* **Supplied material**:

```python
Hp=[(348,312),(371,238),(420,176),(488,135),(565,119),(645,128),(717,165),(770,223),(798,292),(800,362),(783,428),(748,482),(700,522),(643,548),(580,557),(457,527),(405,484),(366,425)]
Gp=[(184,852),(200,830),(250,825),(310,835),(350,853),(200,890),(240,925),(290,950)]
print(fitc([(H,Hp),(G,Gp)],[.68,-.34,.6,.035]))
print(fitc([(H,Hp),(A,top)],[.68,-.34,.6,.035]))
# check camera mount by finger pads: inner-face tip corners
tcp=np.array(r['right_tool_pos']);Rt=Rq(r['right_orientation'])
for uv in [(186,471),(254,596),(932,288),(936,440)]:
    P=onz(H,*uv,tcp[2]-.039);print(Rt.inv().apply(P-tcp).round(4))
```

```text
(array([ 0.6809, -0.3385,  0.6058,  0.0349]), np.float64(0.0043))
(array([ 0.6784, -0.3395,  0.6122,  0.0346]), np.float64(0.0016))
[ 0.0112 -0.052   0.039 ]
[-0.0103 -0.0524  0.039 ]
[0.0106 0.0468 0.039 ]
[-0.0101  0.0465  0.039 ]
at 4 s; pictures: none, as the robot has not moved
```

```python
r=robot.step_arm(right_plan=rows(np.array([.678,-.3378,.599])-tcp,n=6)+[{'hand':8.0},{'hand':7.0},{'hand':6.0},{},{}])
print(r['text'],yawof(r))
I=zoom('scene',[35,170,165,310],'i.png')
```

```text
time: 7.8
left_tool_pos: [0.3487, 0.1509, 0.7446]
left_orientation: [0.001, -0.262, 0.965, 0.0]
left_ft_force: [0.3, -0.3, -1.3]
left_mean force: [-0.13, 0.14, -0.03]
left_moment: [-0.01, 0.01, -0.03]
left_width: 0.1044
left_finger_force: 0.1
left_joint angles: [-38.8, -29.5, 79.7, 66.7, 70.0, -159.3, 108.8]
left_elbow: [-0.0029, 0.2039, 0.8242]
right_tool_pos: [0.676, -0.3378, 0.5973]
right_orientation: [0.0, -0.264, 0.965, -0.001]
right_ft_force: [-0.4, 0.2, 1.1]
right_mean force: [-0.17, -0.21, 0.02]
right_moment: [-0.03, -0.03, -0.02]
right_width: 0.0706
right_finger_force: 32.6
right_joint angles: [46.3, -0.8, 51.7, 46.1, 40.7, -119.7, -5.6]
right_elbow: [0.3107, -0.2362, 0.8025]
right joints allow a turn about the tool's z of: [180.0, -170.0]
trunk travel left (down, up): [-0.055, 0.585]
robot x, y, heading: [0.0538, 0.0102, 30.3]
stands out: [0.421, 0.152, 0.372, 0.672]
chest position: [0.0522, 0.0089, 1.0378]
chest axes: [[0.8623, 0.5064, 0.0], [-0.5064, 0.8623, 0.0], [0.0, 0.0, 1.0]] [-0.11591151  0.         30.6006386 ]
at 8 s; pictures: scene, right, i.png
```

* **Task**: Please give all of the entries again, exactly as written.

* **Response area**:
```python
Hp=[(348,312),(371,238),(420,176),(488,135),(565,119),(645,128),(717,165),(770,223),(798,292),(800,362),(783,428),(748,482),(700,522),(643,548),(580,557),(457,527),(405,484),(366,425)]
Gp=[(184,852),(200,830),(250,825),(310,835),(350,853),(200,890),(240,925),(290,950)]
print(fitc([(H,Hp),(G,Gp)],[.68,-.34,.6,.035]))
print(fitc([(H,Hp),(A,top)],[.68,-.34,.6,.035]))
# check camera mount by finger pads: inner-face tip corners
tcp=np.array(r['right_tool_pos']);Rt=Rq(r['right_orientation'])
for uv in [(186,471),(254,596),(932,288),(936,440)]:
    P=onz(H,*uv,tcp[2]-.039);print(Rt.inv().apply(P-tcp).round(4))
```

```text
(array([ 0.6809, -0.3385,  0.6058,  0.0349]), np.float64(0.0043))
(array([ 0.6784, -0.3395,  0.6122,  0.0346]), np.float64(0.0016))
[ 0.0112 -0.052   0.039 ]
[-0.0103 -0.0524  0.039 ]
[0.0106 0.0468 0.039 ]
[-0.0101  0.0465  0.039 ]
at 4 s; pictures: none, as the robot has not moved
```

```python
r=robot.step_arm(right_plan=rows(np.array([.678,-.3378,.599])-tcp,n=6)+[{'hand':8.0},{'hand':7.0},{'hand':6.0},{},{}])
print(r['text'],yawof(r))
I=zoom('scene',[35,170,165,310],'i.png')
```

```text
time: 7.8
left_tool_pos: [0.3487, 0.1509, 0.7446]
left_orientation: [0.001, -0.262, 0.965, 0.0]
left_ft_force: [0.3, -0.3, -1.3]
left_mean force: [-0.13, 0.14, -0.03]
left_moment: [-0.01, 0.01, -0.03]
left_width: 0.1044
left_finger_force: 0.1
left_joint angles: [-38.8, -29.5, 79.7, 66.7, 70.0, -159.3, 108.8]
left_elbow: [-0.0029, 0.2039, 0.8242]
right_tool_pos: [0.676, -0.3378, 0.5973]
right_orientation: [0.0, -0.264, 0.965, -0.001]
right_ft_force: [-0.4, 0.2, 1.1]
right_mean force: [-0.17, -0.21, 0.02]
right_moment: [-0.03, -0.03, -0.02]
right_width: 0.0706
right_finger_force: 32.6
right_joint angles: [46.3, -0.8, 51.7, 46.1, 40.7, -119.7, -5.6]
right_elbow: [0.3107, -0.2362, 0.8025]
right joints allow a turn about the tool's z of: [180.0, -170.0]
trunk travel left (down, up): [-0.055, 0.585]
robot x, y, heading: [0.0538, 0.0102, 30.3]
stands out: [0.421, 0.152, 0.372, 0.672]
chest position: [0.0522, 0.0089, 1.0378]
chest axes: [[0.8623, 0.5064, 0.0], [-0.5064, 0.8623, 0.0], [0.0, 0.0, 1.0]] [-0.11591151  0.         30.6006386 ]
at 8 s; pictures: scene, right, i.png
```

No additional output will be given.